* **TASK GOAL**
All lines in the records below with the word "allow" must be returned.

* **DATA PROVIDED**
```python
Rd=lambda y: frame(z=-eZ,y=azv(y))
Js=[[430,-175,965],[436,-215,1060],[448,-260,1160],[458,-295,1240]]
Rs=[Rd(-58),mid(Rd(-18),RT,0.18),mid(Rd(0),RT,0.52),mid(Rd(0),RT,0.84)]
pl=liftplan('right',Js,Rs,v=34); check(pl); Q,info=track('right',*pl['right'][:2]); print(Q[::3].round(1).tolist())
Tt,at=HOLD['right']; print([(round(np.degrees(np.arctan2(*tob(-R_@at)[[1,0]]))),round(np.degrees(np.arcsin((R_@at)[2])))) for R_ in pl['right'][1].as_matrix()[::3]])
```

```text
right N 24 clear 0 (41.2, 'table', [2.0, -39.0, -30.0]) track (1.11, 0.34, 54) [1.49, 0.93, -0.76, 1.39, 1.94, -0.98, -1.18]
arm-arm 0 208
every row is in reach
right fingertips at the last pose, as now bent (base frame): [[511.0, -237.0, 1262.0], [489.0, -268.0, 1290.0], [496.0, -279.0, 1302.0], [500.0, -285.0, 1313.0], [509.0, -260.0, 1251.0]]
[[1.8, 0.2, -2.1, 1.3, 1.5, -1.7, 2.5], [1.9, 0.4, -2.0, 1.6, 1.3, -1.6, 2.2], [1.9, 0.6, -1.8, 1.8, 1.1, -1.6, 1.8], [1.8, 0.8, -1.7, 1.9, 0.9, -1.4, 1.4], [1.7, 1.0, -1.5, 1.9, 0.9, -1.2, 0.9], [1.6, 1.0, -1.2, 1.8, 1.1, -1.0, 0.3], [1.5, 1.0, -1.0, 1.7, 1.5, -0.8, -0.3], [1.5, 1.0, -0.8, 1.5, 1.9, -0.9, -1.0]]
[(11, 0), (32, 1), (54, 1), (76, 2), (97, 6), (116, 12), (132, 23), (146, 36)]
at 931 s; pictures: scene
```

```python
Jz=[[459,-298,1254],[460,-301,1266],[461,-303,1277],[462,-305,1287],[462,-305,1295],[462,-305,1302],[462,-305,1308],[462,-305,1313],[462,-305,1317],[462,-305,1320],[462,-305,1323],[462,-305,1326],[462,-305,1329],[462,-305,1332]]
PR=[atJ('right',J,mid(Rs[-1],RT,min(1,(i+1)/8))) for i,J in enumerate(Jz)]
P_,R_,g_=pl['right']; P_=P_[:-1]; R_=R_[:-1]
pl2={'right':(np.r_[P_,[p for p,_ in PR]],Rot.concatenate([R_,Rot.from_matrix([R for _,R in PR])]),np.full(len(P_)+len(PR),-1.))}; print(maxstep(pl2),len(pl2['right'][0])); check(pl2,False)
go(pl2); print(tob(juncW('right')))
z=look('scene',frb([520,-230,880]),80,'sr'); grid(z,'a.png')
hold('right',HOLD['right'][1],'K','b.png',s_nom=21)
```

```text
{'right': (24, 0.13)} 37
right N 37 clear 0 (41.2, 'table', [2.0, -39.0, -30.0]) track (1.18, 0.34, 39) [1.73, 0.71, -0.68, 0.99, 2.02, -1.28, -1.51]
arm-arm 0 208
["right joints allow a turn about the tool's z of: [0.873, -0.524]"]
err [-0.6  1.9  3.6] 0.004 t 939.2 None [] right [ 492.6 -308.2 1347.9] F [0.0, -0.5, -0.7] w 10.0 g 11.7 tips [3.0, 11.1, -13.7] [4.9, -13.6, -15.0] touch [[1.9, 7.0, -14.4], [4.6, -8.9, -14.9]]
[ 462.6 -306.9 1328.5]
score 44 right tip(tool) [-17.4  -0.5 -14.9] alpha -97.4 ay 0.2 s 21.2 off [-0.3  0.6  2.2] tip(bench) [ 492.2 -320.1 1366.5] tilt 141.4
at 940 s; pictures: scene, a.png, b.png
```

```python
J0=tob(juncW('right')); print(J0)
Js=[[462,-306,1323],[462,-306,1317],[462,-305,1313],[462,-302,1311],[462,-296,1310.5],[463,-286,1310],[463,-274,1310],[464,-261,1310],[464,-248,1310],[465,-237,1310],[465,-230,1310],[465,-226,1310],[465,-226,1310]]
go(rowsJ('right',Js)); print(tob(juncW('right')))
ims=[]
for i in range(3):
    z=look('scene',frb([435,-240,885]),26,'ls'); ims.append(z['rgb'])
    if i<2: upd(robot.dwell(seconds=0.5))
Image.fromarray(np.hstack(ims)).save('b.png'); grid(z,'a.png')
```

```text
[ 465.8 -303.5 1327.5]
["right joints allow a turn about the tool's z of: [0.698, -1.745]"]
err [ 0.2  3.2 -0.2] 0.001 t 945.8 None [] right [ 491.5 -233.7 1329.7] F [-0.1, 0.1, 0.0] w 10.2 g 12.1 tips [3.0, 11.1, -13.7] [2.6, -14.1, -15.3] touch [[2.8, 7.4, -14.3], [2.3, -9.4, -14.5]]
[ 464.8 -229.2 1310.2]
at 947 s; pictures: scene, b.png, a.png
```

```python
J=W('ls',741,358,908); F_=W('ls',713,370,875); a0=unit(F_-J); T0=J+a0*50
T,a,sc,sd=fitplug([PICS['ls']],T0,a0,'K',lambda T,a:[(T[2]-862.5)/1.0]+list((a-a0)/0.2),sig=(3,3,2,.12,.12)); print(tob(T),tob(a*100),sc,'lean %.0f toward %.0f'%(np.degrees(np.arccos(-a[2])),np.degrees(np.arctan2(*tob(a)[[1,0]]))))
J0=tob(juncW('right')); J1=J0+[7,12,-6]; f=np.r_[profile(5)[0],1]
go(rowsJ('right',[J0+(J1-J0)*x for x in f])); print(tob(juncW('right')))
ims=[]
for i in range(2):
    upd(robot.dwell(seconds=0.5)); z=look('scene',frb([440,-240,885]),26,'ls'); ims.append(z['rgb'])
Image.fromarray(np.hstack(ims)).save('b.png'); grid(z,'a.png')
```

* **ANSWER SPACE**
["right joints allow a turn about the tool's z of: [0.873, -0.524]"]
["right joints allow a turn about the tool's z of: [0.698, -1.745]"]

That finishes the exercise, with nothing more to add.